C’était en effet la première rencontre entre les deux frères ennemis depuis leur duel à l’élection présidentielle de 2010, qui avait débouché sur une majeure crise politique meurtrière. Le président ivoirien recevait ce 27 juillet son ennemi de toujours, dix ans après la crise post-électorale. Mais derrière l’accolade et les sourires, qui ont agréablement surpris les observateurs, les motivations et la sincérité de ces retrouvailles ne cessent d’interroger.

Laurent Gbagbo a regagné Abidjan le 17 juin dernier, après avoir été blanchi de crimes faute de « preuves suffisantes ». Il avait été libéré le 31 mars 2021 par la Cour pénale internationale après 10 ans derrière les barreaux à La Haye et loin de la politique ivoirienne.

À l’issue de la rencontre, Alassane Ouattara a tweeté: « Rencontre cordiale et fraternelle avec mon jeune frère Laurent Gbagbo. Nous travaillerons à renforcer la confiance, dans l’intérêt de notre pays ».
Dans un show savamment huilé, devant les caméras, on a distinctement entendu Ouattara, qui accueillait Gbagbo, souhaiter la bienvenue à son hôte en ces termes: « Comment tu vas, Laurent ? Content de te voir ». Puis les deux personnalités ont pénétré dans le palais présidentiel la main dans la main, comme des vieux copains.

Fraternité et détente désormais

À l’issue d’un entretien de  trente minutes, les anciens ennemis sont ressortis du palais tout sourire. Pour les observateurs, le différend opposant les deux frères ennemis semblait avoir été subitement aplani.

Devant la presse, le président Ouattara a assuré que la rencontre a été « fraternelle » et « détendue », ajoutant que « malgré les divergences du passé, ce qui importe c’est la Côte d’Ivoire, c’est la paix pour notre pays ».

Le président Ouattara a par ailleurs promis que cette rencontre n’est pas la dernière. « Nous nous sommes convenus de nous retrouver de temps en temps. C’est important de rétablir la confiance et que les Ivoiriens se réconcilient et se fassent confiance également ».

Pour sa part, Laurent Gbagbo a révélé qu’il a profité de l’opportunité pour plaider en vue de la libération des nombreuses personnes emprisonnées à la suite des affrontements post-électoraux de 2010.

De bonne augure pour l’avenir de la Côte d’Ivoire ?

La rencontre du 27 juillet entre Ouattara et Gbagbo semble venir ainsi mettre fin à l’animosité entre deux camps ennemis qui se sont affrontés à l’arme lourde, sur fond d' »ivoirité » et de conservation du pouvoir.

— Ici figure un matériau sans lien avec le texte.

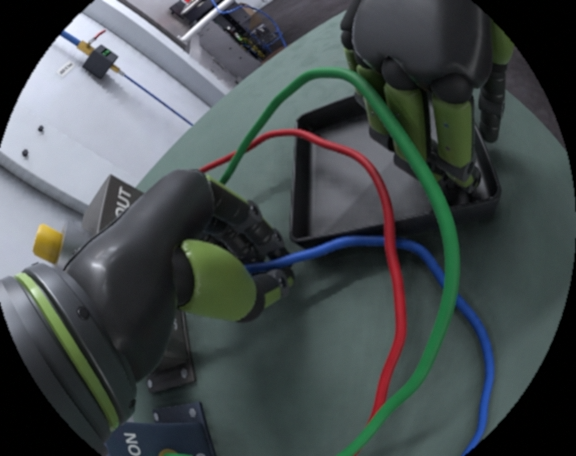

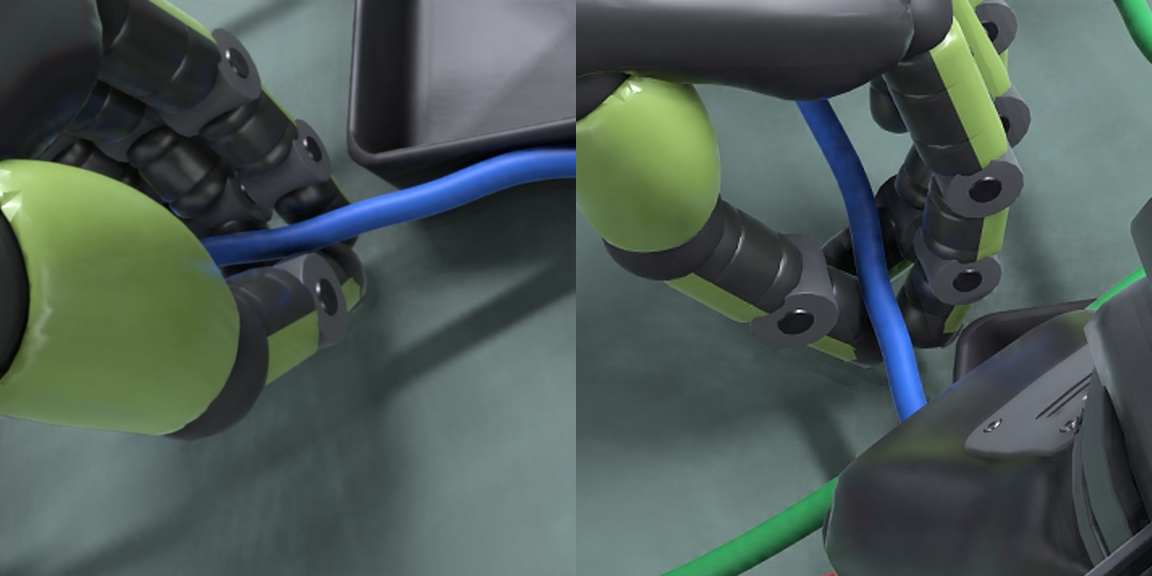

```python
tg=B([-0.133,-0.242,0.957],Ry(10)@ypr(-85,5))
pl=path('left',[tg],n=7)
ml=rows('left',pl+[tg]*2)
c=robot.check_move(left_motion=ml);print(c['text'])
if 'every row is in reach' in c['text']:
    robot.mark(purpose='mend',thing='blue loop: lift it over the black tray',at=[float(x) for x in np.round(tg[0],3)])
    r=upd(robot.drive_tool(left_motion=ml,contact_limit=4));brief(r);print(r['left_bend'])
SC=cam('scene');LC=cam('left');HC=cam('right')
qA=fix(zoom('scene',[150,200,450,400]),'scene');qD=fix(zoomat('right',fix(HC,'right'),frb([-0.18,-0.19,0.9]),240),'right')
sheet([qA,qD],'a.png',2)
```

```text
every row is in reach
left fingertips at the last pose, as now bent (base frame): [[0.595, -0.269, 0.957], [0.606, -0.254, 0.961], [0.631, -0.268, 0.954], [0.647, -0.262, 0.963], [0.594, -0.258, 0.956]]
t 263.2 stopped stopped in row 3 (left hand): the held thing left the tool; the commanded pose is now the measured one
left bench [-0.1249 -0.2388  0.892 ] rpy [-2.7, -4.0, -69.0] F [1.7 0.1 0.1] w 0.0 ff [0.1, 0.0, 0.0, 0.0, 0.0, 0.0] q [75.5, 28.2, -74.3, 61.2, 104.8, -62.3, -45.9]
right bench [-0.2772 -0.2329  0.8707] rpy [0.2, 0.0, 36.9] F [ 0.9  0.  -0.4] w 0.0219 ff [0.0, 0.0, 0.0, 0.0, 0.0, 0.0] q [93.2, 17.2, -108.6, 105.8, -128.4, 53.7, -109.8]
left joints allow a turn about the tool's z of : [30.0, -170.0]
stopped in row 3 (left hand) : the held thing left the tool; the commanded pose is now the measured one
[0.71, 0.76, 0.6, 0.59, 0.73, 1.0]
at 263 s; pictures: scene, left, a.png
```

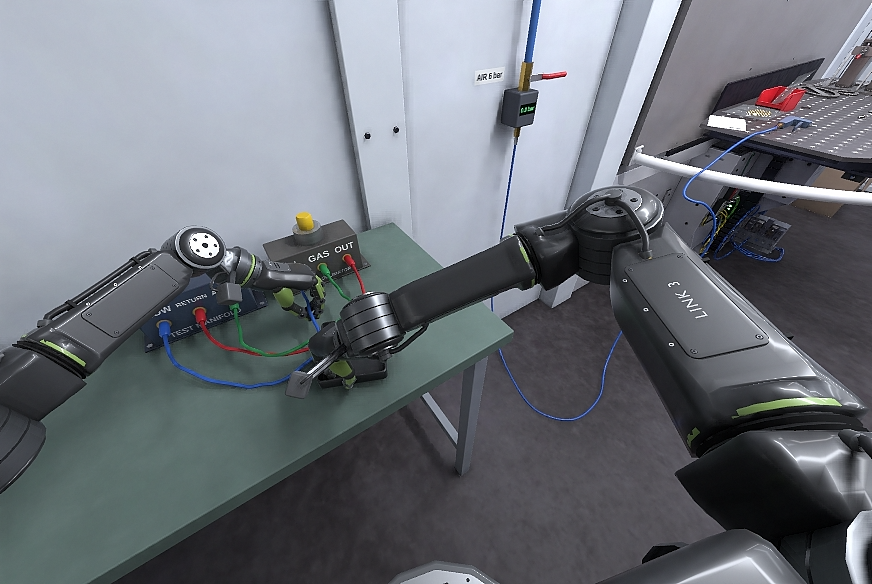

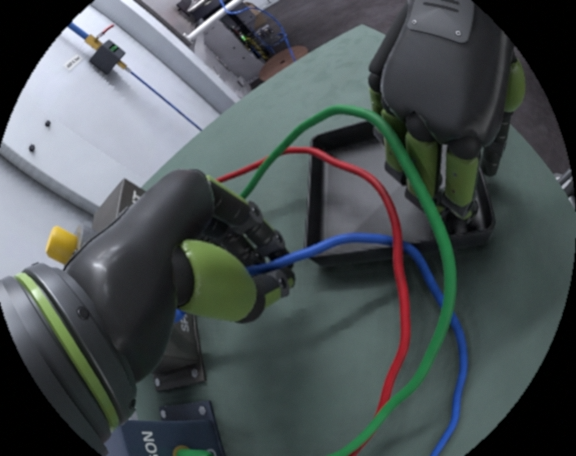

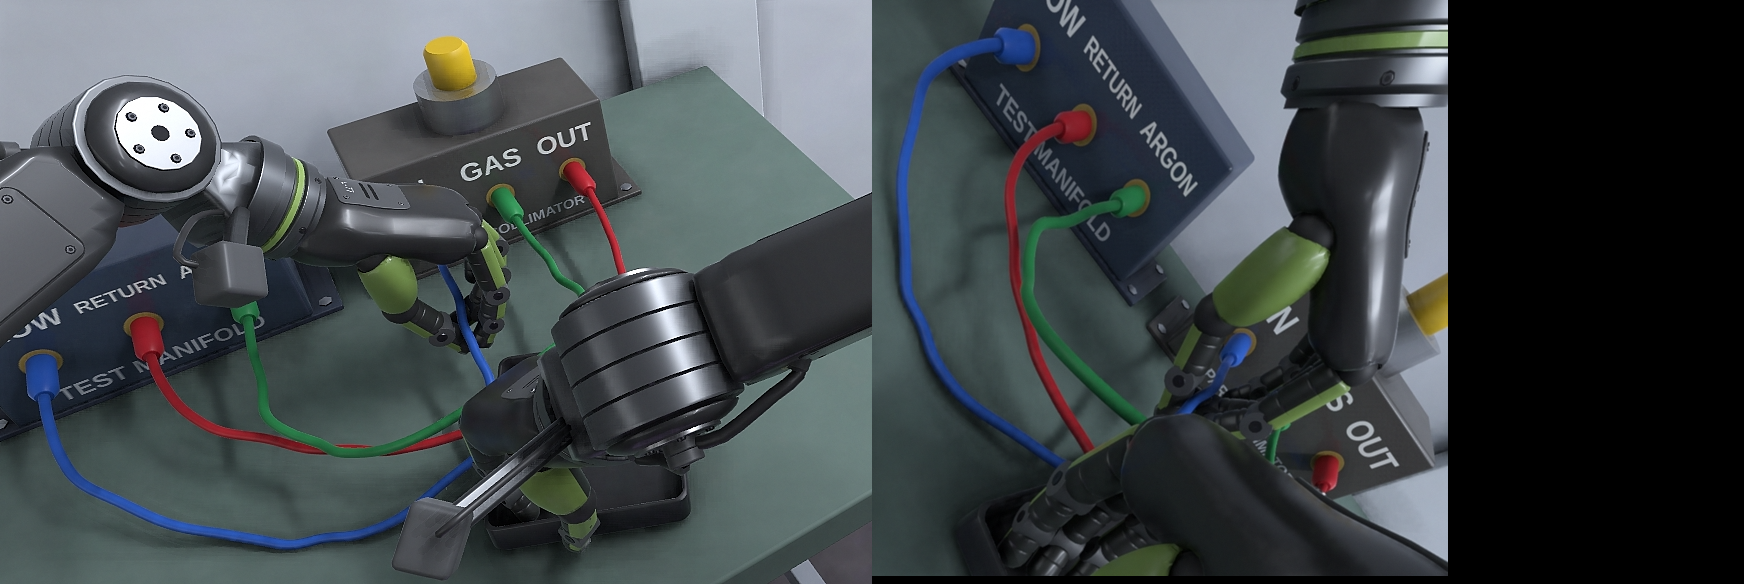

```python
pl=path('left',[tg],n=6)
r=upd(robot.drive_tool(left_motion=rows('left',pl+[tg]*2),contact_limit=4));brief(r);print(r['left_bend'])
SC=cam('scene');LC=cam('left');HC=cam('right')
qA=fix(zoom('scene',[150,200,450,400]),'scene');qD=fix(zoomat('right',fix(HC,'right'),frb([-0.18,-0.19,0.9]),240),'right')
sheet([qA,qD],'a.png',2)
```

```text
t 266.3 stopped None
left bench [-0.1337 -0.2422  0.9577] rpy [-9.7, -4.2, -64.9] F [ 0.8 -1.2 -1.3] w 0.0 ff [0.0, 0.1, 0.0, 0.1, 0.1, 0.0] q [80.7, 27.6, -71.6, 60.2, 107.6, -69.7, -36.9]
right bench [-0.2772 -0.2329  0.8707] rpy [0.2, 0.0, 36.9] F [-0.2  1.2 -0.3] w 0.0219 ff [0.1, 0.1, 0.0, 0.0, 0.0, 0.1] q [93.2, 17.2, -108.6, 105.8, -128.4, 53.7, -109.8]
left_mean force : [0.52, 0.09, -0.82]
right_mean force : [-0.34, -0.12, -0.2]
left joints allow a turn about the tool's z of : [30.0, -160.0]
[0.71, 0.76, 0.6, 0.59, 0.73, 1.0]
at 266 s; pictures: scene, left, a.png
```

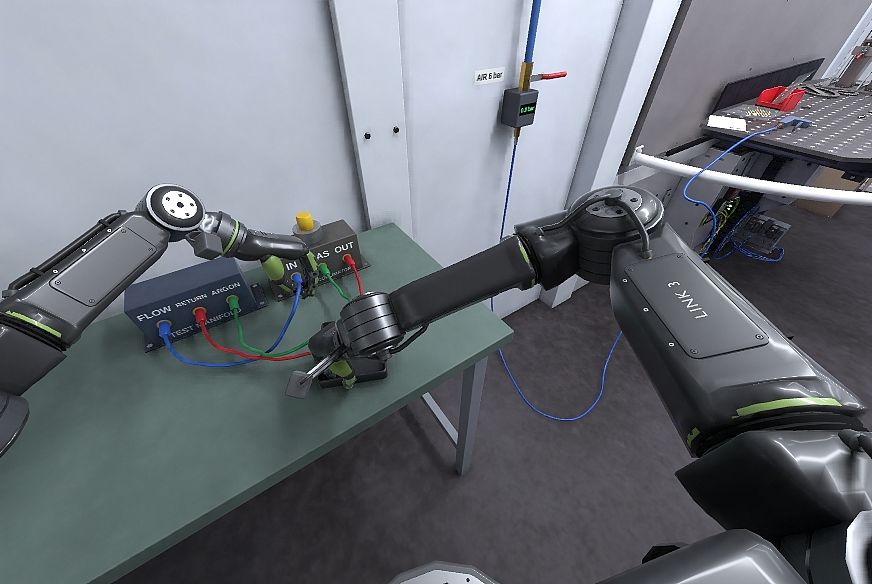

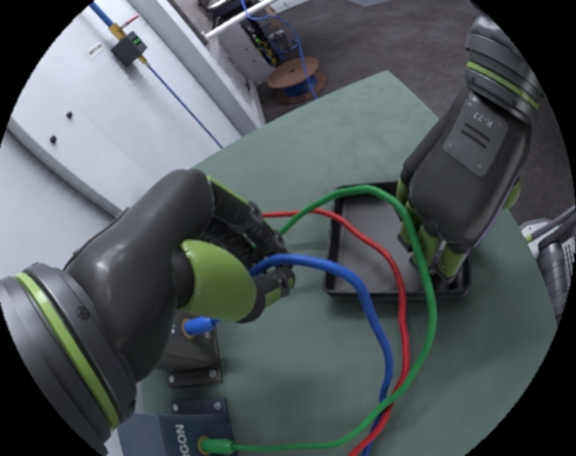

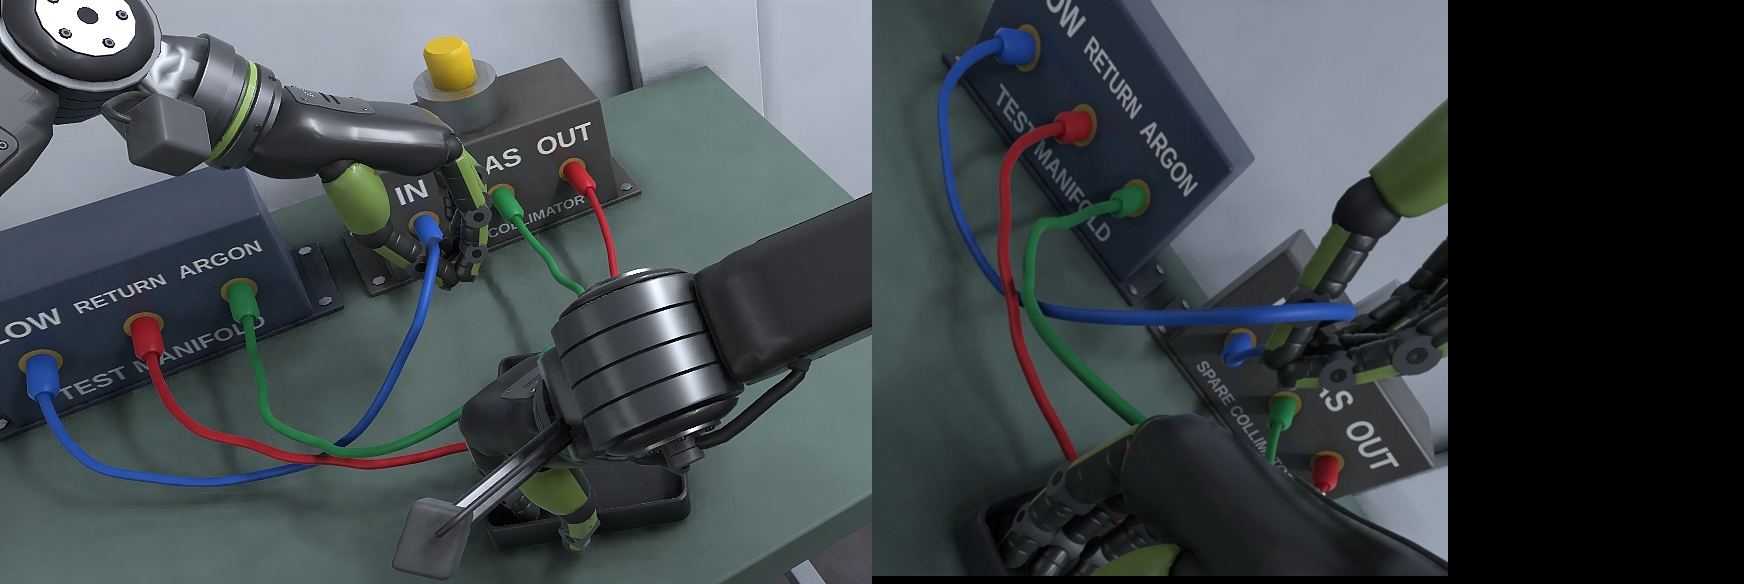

En effet, la Côte d’Ivoire n’a pas fini de panser ses meurtrissures après des années de guerre fratricide qui avait autant consacré la partition du pays, en 2002, qu’occasionné des milliers de morts parmi la population civile.

Après la réconciliation solennellement organisée par Laurent Gbagbo, alors président de Côte d’Ivoire, le 30 juillet 2007 à Bouaké, ex-capitale de la rébellion du futur Premier ministre Guillaume Soro, le pays était de nouveau retombée dans ses travers. La contestation des résultats de la présidentielle de 2010 avait déclenché une guerre civile tout aussi meurtrière consécutive à la crise post-électorale.

Difficile de tout effacer d’un revers de la main

Malgré la symbolique de réconciliation que renvoient les images de cordialité et de fraternité de la rencontre entre les deux ennemis d’hier, il est tout de même difficile de tout formater. « Nous estimons que la réconciliation ne peut pas se résumer à la rencontre de deux citoyens. Il faut la vérité, la justice », a estimé le même jour Issiaka Diaby, président du Collectif des victimes de Côte d’Ivoire. Un volet que Ouattara a curieusement zappé tout au long de sa présidence.


Après cette rencontre inédite, le président ivoirien va-t-il tenter la même opération de charme en direction de l’autre ancien président, à savoir Henri Konan Bédié, également en rupture avec Abidjan, mais qui, lui, a déjà pris langue avec Laurent Gbagbo, mi-juillet ? Est-ce que la rencontre « joviale » Ouattara-Gbagbo aura-t-elle suffi à exorciser définitivement la Côte d’Ivoire de ses vieux démons ? L’avenir, sûrement proche, nous le dira bien.